А духи спешили. Скоро Небесная Пара поднимется выше и пригреет, и туман растает.
Из мглы вскочил паук. Тот самый, которого разворошили мы с Лукрецией. Он без половины конечностей, но всё равно очень прыткий.
Стоило ему приблизиться, как Урсула вскинула свой двуручник, выставив остриё навстречу атакующему монстру. Помнится, всем инкрустировали клинки тонкими серебряными вставками. И когда напоровшийся на меч паук зашипел и начал исходить чёрной пеной, не удивился.
Когда мохнатая тварь со скрежетом отскочила, упругая, словно резиновая постилка леса, состоящая из хвои и листьев, пошла волнами и зашевелилась. На свет полезли многочисленные многоножки, одна другой больше. Вся эта шевелящаяся напасть образовала ровный круг, в центре которого оказались мы, но не приближалась.
— Это, ю… ю… юн спадин, — жалобно заикаясь, пробормотала Урсула, которая сильно побледнела, а меч в её руках заплясал, словно наёмницу бил озноб. — Юн спадин, пожелайте у речной госпожи, чтоб этой напасти не стало. Ну, пожалуйста.

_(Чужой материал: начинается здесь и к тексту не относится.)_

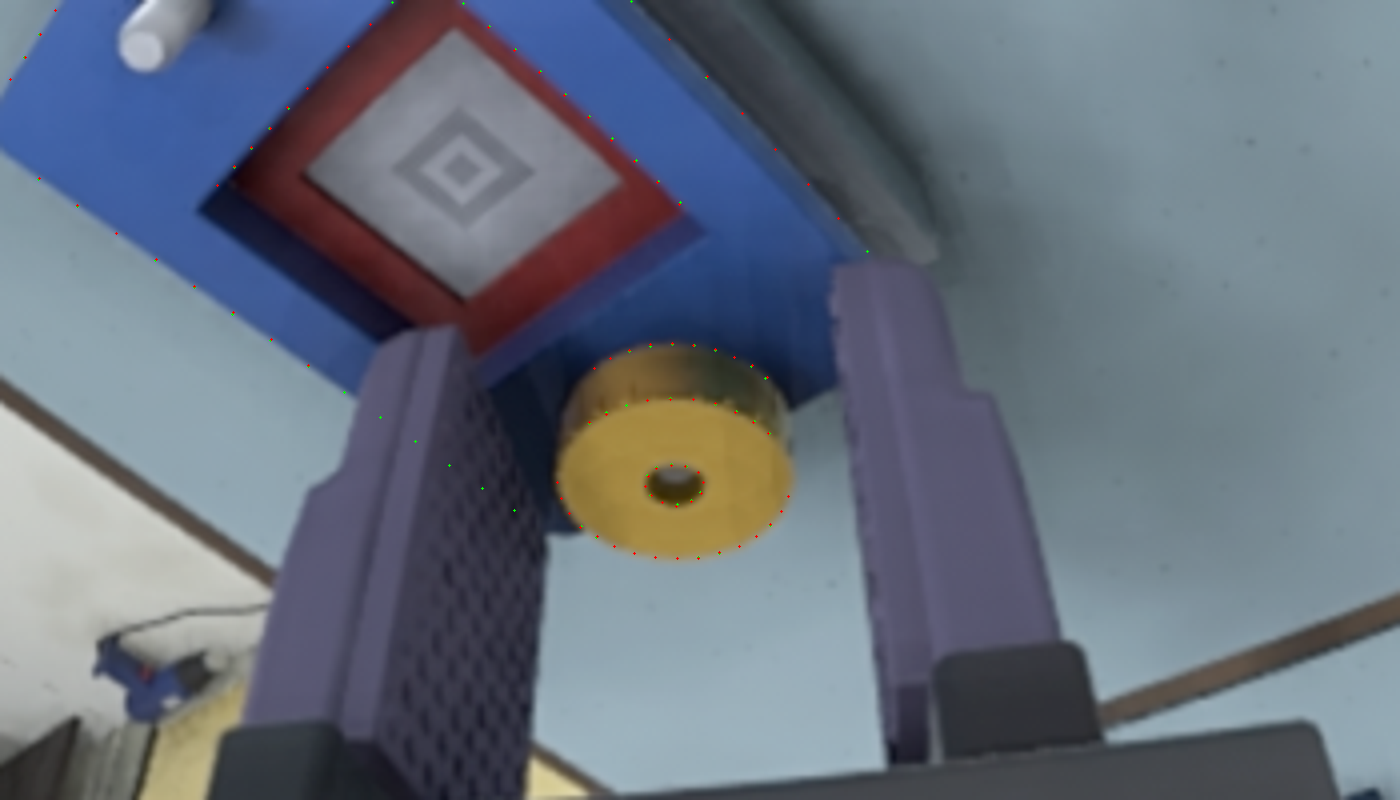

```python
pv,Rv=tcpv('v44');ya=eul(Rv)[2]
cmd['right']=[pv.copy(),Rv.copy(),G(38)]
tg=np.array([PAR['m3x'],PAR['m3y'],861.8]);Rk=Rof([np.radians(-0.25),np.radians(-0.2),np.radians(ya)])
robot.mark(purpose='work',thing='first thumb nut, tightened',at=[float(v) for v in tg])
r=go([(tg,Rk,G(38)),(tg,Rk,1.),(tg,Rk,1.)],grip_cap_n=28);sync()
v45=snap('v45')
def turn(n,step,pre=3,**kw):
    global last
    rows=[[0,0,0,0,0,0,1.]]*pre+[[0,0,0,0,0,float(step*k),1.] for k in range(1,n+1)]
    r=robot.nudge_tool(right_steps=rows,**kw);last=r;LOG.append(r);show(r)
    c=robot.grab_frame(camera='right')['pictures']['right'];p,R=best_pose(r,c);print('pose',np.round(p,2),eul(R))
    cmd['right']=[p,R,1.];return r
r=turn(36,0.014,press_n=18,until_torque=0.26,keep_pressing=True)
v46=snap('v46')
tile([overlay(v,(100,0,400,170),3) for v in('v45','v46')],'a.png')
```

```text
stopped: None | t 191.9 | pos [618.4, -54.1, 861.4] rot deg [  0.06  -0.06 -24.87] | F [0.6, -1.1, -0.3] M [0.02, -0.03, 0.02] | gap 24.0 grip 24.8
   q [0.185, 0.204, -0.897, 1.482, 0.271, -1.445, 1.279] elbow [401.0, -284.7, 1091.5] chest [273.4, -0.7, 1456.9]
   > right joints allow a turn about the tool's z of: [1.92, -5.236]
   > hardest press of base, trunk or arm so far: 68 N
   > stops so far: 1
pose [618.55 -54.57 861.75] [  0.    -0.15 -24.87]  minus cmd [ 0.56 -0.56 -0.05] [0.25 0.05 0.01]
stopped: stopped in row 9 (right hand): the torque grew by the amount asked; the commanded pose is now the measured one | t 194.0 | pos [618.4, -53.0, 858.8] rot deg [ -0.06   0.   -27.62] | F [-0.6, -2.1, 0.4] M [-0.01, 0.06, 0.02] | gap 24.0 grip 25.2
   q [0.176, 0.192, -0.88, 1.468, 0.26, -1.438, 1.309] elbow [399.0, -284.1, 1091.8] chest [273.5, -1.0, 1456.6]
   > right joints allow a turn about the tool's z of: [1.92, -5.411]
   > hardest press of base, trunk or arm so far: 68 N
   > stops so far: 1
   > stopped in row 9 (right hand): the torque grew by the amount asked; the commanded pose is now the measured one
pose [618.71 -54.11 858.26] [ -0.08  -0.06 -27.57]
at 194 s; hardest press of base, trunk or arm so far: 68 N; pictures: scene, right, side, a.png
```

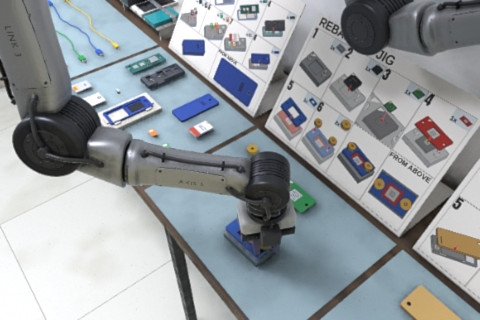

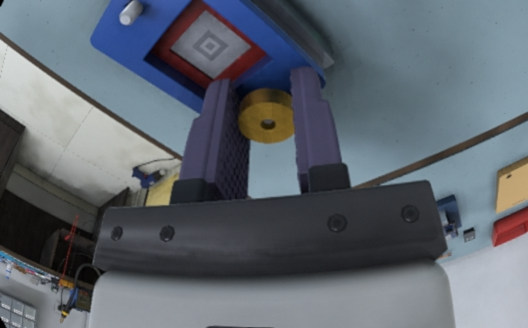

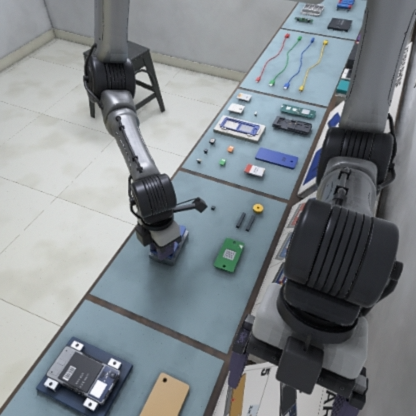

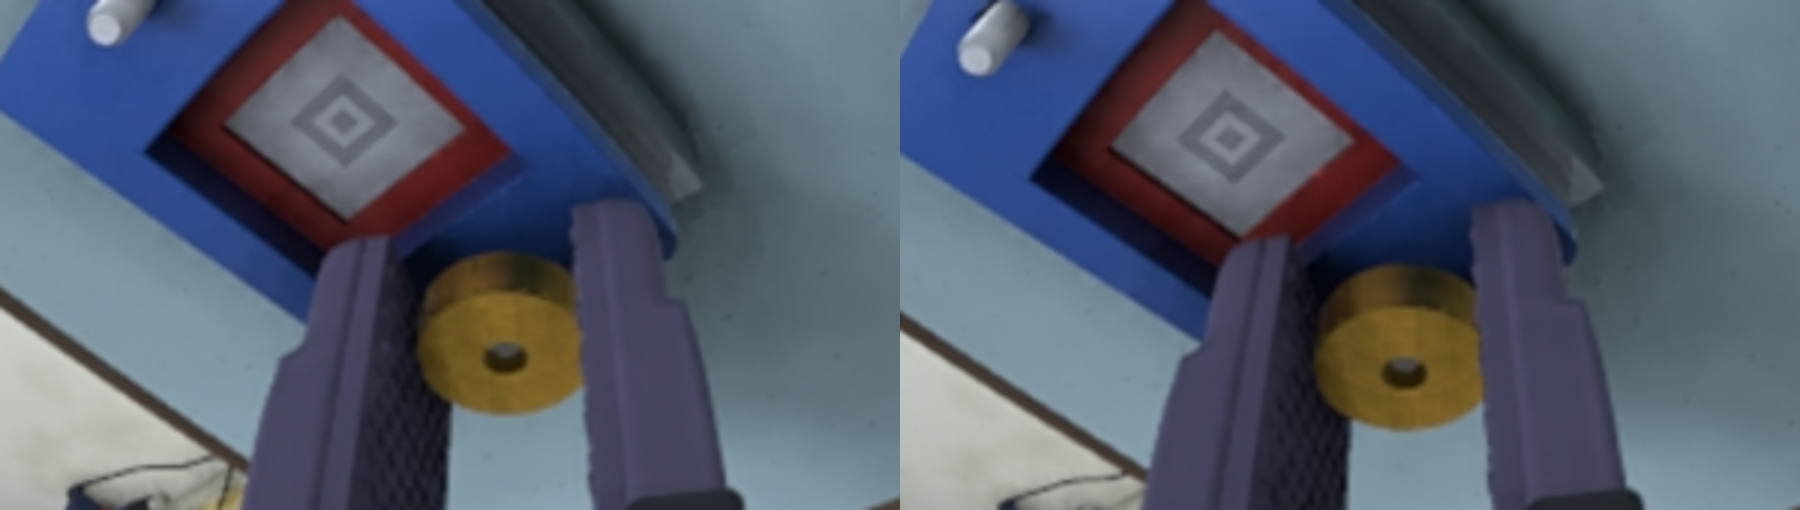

— Не бойся. Он нарочно страшно выглядят, — постарался приободрить я мечницу.
— Да я не боюсь, юн спадин, я просто до икоты в ужасе это этой гадости.
Урсула крутила головой на сто восемьдесят градусов, и водила мечом из стороны в сторону. За нами медленно шла Акварель, а позади неё — плёлся один из мужей ручейной богиньки, тащивший в руках белого и пушистого слизняка, и полз сжимающий в кольцах Катарину водный червь. Эта пародия на лох-несское чудовище сейчас казалась громадной анакондой, заглотившей, как и полагается змее, богатую добычу. И только моргающие внутри студенистого чудовища глазищи храмовницы доказывали, что девушка жива.
Внезапно этот ползучий рой начал сливаться в одно здоровое, тёмно-бурое создание, похожее на толстое щупальце толщиной в человека.